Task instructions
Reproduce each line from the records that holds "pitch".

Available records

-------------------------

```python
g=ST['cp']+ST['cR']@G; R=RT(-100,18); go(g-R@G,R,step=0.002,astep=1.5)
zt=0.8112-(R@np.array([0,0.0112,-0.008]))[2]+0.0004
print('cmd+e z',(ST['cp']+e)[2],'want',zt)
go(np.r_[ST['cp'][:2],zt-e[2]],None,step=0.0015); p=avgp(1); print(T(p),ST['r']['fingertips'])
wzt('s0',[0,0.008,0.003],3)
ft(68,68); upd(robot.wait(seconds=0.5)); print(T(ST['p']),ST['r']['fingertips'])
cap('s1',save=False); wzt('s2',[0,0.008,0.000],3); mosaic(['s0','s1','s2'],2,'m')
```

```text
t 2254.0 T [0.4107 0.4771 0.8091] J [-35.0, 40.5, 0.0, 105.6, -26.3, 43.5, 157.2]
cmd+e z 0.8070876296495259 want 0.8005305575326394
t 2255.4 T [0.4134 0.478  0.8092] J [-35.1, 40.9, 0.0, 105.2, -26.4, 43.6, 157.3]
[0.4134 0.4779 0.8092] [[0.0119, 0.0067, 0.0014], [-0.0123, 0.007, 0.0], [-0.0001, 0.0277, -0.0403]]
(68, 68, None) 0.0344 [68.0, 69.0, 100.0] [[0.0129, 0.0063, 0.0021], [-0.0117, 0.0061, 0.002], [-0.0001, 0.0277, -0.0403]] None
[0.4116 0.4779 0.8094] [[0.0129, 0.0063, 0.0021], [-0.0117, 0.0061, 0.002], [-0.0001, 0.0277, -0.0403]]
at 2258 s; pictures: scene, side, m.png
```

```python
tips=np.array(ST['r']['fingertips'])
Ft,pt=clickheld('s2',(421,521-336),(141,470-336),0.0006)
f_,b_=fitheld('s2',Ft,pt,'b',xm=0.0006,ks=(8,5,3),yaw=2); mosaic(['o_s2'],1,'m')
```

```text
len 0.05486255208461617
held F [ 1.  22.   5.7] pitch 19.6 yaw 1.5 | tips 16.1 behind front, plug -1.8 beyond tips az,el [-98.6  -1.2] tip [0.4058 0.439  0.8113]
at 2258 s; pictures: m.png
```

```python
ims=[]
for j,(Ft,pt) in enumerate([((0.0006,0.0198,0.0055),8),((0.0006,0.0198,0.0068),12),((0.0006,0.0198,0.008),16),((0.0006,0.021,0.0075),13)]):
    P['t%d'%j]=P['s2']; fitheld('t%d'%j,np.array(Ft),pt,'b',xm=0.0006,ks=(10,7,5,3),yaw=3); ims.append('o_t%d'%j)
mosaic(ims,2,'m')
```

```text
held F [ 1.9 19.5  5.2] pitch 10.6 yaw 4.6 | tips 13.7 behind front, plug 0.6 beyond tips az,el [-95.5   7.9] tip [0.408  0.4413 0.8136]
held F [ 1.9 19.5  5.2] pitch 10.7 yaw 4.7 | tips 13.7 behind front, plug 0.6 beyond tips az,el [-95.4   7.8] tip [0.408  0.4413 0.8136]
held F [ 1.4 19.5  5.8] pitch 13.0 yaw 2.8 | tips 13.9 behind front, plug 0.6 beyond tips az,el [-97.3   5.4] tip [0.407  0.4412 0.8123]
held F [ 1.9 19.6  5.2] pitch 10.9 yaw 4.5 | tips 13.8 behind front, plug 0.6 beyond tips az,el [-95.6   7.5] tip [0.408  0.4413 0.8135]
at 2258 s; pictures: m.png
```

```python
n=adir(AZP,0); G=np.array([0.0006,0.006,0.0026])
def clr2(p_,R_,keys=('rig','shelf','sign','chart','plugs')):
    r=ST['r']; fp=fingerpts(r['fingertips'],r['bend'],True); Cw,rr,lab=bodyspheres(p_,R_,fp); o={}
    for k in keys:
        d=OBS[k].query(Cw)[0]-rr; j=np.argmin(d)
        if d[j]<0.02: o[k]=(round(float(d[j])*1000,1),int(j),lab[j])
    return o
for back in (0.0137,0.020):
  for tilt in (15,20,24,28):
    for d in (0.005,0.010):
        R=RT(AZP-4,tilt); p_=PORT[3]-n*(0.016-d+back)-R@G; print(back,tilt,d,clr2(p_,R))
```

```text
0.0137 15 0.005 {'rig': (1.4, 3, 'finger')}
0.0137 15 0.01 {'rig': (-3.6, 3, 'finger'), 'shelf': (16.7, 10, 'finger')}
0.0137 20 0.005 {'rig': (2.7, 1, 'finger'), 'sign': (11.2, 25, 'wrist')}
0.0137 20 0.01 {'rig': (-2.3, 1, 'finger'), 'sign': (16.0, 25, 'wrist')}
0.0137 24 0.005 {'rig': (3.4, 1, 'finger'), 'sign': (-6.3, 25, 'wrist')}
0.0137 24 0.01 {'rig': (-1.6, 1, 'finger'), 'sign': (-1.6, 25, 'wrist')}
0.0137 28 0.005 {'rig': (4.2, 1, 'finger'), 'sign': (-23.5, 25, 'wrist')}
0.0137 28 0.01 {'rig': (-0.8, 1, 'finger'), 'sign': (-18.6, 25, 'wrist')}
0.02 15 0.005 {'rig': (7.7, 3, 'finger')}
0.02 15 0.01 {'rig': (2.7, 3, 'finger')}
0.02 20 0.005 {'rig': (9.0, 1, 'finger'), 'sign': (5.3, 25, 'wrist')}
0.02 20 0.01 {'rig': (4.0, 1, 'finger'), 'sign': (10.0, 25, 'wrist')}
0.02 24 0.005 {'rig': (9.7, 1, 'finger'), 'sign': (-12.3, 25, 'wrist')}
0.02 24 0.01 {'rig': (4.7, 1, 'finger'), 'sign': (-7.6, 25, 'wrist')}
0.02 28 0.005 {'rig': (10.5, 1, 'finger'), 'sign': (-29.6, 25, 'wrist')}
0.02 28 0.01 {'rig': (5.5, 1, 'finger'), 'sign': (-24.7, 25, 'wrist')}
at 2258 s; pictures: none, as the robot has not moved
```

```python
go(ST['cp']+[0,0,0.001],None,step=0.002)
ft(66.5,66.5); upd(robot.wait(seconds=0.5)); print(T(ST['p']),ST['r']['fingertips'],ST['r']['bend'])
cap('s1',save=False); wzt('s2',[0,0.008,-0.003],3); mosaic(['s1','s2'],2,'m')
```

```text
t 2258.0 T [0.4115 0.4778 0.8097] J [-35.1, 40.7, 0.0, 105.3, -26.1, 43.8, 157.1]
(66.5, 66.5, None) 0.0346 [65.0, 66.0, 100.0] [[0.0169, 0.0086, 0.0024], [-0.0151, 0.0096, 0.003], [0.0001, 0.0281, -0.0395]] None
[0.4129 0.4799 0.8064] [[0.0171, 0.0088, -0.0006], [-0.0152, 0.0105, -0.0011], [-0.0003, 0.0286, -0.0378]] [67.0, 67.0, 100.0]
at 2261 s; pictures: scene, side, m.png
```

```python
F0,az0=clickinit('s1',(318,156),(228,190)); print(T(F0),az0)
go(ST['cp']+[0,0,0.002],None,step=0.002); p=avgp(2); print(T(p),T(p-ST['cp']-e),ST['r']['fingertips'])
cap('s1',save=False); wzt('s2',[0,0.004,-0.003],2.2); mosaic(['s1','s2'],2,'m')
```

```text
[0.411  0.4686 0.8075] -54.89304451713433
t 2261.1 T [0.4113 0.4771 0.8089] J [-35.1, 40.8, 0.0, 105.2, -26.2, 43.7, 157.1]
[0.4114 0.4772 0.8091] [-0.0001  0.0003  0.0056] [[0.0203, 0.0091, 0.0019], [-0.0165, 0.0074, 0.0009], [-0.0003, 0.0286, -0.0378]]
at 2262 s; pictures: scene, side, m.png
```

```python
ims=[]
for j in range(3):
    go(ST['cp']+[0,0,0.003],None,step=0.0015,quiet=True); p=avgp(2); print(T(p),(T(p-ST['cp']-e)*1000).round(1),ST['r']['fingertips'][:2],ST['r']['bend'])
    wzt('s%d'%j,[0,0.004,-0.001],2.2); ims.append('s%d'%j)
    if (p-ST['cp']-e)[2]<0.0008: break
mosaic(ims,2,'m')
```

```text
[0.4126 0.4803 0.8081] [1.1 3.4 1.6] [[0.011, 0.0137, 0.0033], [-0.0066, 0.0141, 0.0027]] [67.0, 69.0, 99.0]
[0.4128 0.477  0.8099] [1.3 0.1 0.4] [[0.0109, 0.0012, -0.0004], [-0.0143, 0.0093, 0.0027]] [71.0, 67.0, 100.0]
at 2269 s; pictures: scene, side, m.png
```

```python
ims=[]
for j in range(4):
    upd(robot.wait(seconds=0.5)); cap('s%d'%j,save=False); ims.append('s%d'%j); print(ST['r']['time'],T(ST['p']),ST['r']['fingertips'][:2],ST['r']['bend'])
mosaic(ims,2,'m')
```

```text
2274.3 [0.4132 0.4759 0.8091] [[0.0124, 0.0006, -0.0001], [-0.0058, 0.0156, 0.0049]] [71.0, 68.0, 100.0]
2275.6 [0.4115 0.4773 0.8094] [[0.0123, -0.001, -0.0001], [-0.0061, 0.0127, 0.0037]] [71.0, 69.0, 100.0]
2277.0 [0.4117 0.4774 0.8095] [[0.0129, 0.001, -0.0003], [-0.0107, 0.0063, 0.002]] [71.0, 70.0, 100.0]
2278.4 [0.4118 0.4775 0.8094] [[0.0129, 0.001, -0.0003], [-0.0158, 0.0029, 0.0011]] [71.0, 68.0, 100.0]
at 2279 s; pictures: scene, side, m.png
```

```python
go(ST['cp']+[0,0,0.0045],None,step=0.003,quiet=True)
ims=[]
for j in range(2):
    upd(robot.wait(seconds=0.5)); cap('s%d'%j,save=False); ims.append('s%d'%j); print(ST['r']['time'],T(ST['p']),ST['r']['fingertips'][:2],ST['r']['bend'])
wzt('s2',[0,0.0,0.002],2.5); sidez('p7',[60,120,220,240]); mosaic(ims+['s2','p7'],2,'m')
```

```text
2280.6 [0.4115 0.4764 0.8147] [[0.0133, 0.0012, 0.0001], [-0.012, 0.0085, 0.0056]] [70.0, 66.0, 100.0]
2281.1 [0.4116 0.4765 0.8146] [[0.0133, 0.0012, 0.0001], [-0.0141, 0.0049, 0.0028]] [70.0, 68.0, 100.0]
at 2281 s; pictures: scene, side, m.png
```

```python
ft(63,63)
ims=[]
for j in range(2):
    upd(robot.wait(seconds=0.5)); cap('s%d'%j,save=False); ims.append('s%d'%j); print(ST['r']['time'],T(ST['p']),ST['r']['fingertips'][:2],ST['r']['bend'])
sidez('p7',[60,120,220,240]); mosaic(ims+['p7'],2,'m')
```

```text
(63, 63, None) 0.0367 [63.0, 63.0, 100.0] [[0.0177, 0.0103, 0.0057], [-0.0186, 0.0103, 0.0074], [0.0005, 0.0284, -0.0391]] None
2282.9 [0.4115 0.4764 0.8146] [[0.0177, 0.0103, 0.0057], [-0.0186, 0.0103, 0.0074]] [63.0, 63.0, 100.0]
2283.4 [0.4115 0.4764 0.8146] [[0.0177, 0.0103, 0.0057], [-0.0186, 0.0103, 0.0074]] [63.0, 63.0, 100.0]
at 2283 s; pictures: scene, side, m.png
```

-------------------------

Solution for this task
held F [ 1.  22.   5.7] pitch 19.6 yaw 1.5 | tips 16.1 behind front, plug -1.8 beyond tips az,el [-98.6  -1.2] tip [0.4058 0.439  0.8113]
held F [ 1.9 19.5  5.2] pitch 10.6 yaw 4.6 | tips 13.7 behind front, plug 0.6 beyond tips az,el [-95.5   7.9] tip [0.408  0.4413 0.8136]
held F [ 1.9 19.5  5.2] pitch 10.7 yaw 4.7 | tips 13.7 behind front, plug 0.6 beyond tips az,el [-95.4   7.8] tip [0.408  0.4413 0.8136]
held F [ 1.4 19.5  5.8] pitch 13.0 yaw 2.8 | tips 13.9 behind front, plug 0.6 beyond tips az,el [-97.3   5.4] tip [0.407  0.4412 0.8123]
held F [ 1.9 19.6  5.2] pitch 10.9 yaw 4.5 | tips 13.8 behind front, plug 0.6 beyond tips az,el [-95.6   7.5] tip [0.408  0.4413 0.8135]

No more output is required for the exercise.